I am using this PC for heavier graphic work. I am a digital artist and work on projects often bigger than 4000x4000 pixels, always more than 10 layers thick. I am using mainly Photoshop. I also make 3D models (Usually Sci-Fi vehicles so it always involves many details and complex shapes.)

I use my SSD's for installed applications, system files and my work. Basically stuff I always use.
On HDD's I usually store old work, archives, backups and things I rarely need.

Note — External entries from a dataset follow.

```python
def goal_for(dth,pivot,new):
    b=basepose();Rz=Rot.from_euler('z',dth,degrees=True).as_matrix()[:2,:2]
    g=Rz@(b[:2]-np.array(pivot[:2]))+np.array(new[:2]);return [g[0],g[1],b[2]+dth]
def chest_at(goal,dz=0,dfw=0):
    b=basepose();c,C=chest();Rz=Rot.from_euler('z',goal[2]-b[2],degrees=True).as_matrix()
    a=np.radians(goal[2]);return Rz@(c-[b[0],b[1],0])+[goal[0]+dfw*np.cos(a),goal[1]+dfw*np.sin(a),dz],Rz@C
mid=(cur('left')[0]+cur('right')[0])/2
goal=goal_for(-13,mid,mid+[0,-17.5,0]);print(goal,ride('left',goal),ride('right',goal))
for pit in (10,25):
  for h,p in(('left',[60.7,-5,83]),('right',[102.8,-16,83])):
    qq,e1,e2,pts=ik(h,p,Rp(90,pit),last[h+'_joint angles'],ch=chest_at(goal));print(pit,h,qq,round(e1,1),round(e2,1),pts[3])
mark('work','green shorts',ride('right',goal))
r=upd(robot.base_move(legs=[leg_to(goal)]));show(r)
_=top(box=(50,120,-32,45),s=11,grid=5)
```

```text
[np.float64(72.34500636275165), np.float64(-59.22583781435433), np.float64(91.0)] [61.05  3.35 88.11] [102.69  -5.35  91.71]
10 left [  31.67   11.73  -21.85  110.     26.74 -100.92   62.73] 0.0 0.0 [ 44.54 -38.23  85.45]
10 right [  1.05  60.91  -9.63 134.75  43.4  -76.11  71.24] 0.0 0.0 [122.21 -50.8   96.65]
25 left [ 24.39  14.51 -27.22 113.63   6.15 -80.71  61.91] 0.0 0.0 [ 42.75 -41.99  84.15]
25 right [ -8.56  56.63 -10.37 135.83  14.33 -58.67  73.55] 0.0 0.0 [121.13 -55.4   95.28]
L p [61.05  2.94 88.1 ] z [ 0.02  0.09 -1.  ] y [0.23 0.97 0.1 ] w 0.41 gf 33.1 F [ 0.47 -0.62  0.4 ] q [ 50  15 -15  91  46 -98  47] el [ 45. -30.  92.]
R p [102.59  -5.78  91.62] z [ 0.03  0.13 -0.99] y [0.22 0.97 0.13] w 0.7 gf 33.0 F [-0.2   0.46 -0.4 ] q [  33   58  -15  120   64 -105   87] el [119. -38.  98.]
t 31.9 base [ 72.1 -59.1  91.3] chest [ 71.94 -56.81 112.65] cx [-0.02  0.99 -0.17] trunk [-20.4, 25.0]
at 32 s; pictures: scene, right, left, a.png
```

Basically stuff I rarely use.

I also hope I didn't make a mistake listening to my friend and buying a "Super power, cutting edge technology processor, perfect for photoshop!!" Intel Core i7 processor that was supposed to make my work fast and smooth...
 
Keep the random 4GB out of the PC, I wouldn't want a mismatch of RAM that bad in any system, 16GB is more than enough.

Having 10GB of RAM used isn't a bad thing, what else would you do with RAM otherwise, especially when loading large Photoshop images and projects.

The i7 is great for your work.

In your position, I would remove the 4GB of RAM, remove all drives besides the SSD you want to install the OS on and do a fresh install, then re-attach the drives & see how it plays. When installing Windows it will put files onto other attached drives, not sure why entirely but can cause issues if it can't access those files at any time.